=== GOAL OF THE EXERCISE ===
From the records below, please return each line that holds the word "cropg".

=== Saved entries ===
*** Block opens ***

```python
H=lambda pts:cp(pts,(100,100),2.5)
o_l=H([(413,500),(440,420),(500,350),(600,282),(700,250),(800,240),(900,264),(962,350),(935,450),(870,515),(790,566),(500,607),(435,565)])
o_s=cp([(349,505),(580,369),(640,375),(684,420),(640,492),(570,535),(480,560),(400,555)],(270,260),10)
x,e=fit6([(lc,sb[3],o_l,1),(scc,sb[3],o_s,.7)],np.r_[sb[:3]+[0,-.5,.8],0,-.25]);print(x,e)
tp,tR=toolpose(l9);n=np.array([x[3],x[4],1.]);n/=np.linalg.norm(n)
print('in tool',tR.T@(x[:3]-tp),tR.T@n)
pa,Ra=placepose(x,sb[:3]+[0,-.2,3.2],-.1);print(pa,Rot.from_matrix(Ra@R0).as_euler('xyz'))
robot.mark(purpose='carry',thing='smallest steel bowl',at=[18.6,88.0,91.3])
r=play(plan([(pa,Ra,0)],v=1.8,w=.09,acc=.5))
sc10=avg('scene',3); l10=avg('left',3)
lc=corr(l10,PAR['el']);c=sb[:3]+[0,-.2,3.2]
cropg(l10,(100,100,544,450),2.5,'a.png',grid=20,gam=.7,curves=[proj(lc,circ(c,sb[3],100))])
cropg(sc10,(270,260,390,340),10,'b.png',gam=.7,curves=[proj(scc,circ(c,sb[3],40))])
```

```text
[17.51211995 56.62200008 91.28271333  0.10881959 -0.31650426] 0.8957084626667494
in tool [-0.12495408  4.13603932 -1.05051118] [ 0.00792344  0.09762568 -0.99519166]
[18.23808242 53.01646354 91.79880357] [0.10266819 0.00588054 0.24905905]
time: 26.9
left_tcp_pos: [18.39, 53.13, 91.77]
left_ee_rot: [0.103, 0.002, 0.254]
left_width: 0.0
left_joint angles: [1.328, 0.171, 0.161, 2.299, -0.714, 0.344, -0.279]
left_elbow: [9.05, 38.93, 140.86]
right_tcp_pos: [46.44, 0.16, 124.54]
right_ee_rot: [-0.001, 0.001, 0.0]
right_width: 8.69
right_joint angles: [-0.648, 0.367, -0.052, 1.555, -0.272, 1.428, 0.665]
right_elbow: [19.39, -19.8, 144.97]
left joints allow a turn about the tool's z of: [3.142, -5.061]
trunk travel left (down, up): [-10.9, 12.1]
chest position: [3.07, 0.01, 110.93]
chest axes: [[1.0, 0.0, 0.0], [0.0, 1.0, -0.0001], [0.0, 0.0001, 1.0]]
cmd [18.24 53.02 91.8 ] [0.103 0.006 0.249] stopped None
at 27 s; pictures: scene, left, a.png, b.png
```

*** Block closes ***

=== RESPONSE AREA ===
cropg(l10,(100,100,544,450),2.5,'a.png',grid=20,gam=.7,curves=[proj(lc,circ(c,sb[3],100))])
cropg(sc10,(270,260,390,340),10,'b.png',gam=.7,curves=[proj(scc,circ(c,sb[3],40))])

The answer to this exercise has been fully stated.